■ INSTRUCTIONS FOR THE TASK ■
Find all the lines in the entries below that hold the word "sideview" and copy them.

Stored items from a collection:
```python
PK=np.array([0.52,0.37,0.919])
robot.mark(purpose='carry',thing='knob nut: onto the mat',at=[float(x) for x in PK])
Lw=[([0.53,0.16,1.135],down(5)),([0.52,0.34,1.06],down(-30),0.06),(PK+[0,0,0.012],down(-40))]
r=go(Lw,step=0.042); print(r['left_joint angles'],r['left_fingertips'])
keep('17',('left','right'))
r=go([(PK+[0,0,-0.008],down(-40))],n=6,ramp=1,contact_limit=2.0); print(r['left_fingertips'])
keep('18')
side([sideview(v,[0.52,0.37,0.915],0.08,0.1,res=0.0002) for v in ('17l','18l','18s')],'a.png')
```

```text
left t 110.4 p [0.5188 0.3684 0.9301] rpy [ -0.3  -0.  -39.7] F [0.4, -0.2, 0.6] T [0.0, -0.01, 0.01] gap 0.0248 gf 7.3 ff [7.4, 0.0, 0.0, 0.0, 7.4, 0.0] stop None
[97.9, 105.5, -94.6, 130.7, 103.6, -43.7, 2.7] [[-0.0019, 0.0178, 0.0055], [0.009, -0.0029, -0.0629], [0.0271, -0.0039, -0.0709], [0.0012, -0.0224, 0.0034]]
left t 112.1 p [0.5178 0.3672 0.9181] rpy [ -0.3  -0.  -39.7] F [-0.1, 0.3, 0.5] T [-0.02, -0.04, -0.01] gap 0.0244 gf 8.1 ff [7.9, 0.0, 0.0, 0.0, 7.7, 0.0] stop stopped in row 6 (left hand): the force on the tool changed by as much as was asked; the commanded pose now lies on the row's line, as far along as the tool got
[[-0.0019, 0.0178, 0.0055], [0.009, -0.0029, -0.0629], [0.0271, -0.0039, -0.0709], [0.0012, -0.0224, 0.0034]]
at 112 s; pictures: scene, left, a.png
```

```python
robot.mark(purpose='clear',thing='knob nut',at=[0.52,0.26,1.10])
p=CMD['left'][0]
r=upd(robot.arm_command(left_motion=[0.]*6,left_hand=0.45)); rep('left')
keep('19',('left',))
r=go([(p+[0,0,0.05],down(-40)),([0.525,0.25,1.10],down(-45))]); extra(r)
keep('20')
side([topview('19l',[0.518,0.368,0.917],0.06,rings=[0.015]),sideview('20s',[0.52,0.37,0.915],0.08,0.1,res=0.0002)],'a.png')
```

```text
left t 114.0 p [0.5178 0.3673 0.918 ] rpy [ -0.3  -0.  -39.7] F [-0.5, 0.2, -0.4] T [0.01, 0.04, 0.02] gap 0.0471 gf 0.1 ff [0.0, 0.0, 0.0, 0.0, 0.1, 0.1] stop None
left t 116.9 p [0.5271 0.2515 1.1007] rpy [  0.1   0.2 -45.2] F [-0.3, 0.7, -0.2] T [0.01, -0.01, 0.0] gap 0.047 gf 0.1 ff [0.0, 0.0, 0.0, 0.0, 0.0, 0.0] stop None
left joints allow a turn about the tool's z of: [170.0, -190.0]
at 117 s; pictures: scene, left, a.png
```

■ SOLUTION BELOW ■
side([sideview(v,[0.52,0.37,0.915],0.08,0.1,res=0.0002) for v in ('17l','18l','18s')],'a.png')
side([topview('19l',[0.518,0.368,0.917],0.06,rings=[0.015]),sideview('20s',[0.52,0.37,0.915],0.08,0.1,res=0.0002)],'a.png')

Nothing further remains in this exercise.